April 24 Glasgow to Glencoe

We leave our hotel in a flurry of German giants who say they are off booze for the next week because they have sampled all the scotch in Glasgow. A jovial fellow from Arnold Clark car rental picks us up in a van, drives us to Glasgow’s exurbs where the car we rented is ready and waiting. Pretty seamless, and we’re off toward a town called Glencoe, famous for an internecine clan battle and several beautiful climbs.

Along the way, we stop at Hill House, a home deigned for a Glasgow publisher named Edward Blacke by Charles Ronnie Mackintosh. The house was originally made, basically, of poured concrete == innovative and daring at the time but a REALLY bad choice given its environment — with almost no lime to bind it so the constant rain and humidity over the years since 1880+ have caused the “skin” of the exterior to leak, separate from the substructure, and rot the plaster walls inside. (Michael Leibman, does something in this seem familiar?)

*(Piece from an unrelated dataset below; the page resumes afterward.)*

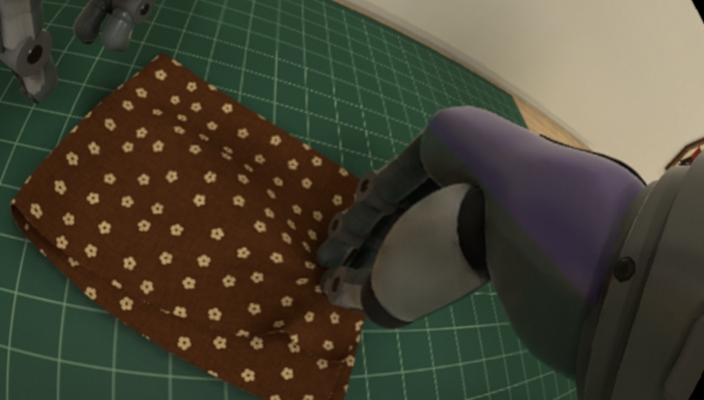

The house is now encased in stainless steel chain mail so the wind can slowly dry its walls, so rain cannot get at it, and so it won’t dry so quickly that its walls, inside and out, will not crack. We tour its insides and outsides and highly recommend it to anyone who’s near Glasgow.

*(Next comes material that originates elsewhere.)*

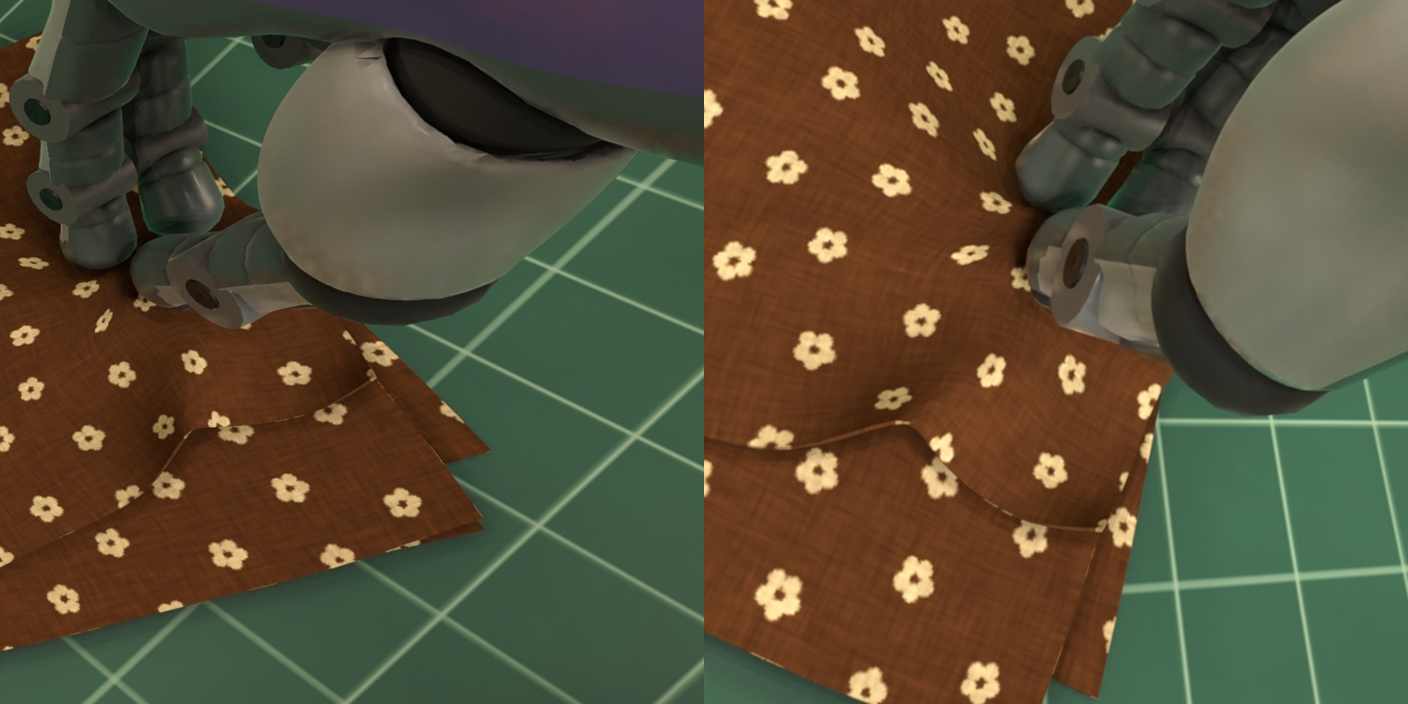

Next stop after driving about two hours north is Luss, on the shores of Loch Lomond, where a couple older than us, if that’s possible, reciprocates phone photo etiquette for travelers of a certain age, and takes our picture after we take theirs. We walk on the rock beach a bit and split for Glencoe. The views along our route are somewhat drab; weather continues to be an issue. But the rolling brown hills with occasional snow-capped low mountains of raw rock in the distance are … constant, and broken visually by long thin lakes of sinuous shapes, some large, others small.

We get to a spot noted for two deep valleys receding into the distance and separating three sharply etched hills called the Three Sisters. Worth a 10-minute stop in the blowing wind that spits rain at us. On to Glencoe.

We’re destined for the Strath (that’s a long picturesque winding road to … nowhere) Lodge, owned by Lawrence and Dawn who like to RUN the Haute Route in three days that it just took a cohort of Grants (David, Byron, Michael and Carmen) 12 days to hike. They are. thin couple and their lodge is lovely. We check in and leave for a seafood dinner a 20-minute drive around the edges of a Loch Leven. Oysters to die for. A lovely view across the lake to steep hills on the other side.

Back home and to bed.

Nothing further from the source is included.